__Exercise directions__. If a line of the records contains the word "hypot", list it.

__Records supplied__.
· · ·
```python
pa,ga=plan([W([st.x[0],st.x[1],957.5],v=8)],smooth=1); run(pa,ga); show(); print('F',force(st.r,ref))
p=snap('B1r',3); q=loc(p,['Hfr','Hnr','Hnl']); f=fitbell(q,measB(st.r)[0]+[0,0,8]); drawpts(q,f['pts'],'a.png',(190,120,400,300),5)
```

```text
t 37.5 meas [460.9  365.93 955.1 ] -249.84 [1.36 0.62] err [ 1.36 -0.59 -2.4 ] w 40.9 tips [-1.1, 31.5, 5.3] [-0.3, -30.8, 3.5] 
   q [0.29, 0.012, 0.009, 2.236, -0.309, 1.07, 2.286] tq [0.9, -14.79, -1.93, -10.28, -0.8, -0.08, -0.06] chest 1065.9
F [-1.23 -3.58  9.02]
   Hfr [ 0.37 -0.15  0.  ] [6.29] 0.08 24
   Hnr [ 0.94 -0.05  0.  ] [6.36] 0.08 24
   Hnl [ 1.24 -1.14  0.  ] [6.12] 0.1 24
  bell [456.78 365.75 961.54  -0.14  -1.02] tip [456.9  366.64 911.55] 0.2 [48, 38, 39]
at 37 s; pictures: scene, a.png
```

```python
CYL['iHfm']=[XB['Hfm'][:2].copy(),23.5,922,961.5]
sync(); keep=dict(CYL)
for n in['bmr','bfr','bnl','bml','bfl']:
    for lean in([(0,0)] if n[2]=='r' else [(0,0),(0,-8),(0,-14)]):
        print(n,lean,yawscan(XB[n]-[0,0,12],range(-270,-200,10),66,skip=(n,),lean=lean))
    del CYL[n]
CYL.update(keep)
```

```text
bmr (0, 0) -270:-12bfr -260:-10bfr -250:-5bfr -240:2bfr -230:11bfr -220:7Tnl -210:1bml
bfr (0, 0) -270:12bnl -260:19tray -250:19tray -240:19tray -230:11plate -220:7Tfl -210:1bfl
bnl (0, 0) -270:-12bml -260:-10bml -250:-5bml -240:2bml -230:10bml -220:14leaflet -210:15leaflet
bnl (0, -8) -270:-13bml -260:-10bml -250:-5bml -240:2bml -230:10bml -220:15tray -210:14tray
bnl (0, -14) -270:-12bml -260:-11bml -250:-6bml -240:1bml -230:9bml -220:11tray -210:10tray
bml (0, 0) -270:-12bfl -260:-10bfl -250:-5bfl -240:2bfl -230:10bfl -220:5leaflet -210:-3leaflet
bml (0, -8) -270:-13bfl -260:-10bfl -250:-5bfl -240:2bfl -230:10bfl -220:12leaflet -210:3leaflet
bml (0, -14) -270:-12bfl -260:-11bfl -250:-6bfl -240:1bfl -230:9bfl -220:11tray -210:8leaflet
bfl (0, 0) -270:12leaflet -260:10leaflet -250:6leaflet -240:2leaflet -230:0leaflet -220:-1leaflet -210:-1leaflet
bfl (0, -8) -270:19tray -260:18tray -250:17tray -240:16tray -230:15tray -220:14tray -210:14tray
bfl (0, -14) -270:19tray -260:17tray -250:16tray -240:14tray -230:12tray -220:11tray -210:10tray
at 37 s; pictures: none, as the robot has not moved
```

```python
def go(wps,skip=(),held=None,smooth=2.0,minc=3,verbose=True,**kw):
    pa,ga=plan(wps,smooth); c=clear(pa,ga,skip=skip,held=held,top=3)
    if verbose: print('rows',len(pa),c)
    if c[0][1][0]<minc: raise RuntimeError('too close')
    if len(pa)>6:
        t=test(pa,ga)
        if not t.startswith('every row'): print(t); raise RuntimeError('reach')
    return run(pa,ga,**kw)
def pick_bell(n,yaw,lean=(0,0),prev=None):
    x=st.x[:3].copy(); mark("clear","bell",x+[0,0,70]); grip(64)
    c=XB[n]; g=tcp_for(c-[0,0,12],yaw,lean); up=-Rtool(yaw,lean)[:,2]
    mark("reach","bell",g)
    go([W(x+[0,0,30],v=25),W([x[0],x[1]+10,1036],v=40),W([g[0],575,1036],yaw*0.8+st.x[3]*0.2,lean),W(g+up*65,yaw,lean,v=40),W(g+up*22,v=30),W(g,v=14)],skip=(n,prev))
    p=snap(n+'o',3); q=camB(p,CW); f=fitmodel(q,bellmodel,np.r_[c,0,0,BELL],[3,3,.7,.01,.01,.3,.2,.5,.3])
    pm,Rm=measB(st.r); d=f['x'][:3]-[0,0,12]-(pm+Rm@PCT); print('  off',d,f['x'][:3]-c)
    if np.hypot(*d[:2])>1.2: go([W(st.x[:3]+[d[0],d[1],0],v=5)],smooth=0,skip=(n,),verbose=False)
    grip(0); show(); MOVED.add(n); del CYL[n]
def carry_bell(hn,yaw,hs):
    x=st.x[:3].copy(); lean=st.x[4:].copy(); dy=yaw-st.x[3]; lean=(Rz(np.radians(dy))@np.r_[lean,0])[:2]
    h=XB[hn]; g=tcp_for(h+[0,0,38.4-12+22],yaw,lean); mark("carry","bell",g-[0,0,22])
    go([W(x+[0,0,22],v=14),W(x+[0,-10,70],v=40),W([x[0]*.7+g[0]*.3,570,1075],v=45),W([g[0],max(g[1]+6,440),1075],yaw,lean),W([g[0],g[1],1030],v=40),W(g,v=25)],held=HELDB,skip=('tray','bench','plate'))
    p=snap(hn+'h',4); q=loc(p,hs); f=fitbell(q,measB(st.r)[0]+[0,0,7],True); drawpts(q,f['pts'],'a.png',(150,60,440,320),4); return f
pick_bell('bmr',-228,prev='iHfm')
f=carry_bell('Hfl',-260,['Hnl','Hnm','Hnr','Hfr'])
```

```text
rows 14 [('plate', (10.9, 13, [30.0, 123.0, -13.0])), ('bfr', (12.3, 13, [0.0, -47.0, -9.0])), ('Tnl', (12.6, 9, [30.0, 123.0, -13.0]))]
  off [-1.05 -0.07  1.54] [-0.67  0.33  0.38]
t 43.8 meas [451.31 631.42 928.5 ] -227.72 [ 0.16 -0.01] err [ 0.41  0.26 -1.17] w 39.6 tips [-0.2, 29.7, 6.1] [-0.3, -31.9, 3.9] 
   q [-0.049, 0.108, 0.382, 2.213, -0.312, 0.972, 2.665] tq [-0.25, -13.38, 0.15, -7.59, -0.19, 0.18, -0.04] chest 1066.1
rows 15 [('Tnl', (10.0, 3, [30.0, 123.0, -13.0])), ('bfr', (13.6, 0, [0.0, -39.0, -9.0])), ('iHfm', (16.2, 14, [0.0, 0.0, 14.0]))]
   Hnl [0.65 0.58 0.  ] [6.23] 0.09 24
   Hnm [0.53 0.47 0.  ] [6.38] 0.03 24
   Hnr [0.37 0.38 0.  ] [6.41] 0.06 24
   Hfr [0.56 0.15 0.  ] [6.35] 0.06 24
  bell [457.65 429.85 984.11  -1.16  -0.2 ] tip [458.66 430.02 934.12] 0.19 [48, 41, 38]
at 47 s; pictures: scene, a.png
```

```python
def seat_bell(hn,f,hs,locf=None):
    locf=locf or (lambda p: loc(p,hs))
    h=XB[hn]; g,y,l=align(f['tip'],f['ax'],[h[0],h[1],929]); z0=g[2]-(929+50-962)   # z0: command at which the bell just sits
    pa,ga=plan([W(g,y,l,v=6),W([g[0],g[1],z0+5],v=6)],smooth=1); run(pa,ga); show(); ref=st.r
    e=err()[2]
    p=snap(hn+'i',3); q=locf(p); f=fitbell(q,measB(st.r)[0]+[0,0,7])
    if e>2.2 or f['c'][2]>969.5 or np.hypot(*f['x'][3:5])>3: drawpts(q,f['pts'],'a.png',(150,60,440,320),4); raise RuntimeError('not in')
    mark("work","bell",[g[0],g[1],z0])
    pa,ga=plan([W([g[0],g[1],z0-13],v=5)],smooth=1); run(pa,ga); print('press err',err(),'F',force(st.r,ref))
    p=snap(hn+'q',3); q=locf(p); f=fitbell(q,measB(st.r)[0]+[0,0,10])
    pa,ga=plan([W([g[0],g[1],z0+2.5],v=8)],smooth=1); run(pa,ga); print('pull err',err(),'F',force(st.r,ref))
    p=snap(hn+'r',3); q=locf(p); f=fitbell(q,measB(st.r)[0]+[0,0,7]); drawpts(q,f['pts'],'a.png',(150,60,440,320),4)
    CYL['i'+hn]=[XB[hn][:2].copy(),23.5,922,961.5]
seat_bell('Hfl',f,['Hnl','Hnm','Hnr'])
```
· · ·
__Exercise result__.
    if np.hypot(*d[:2])>1.2: go([W(st.x[:3]+[d[0],d[1],0],v=5)],smooth=0,skip=(n,),verbose=False)
    if e>2.2 or f['c'][2]>969.5 or np.hypot(*f['x'][3:5])>3: drawpts(q,f['pts'],'a.png',(150,60,440,320),4); raise RuntimeError('not in')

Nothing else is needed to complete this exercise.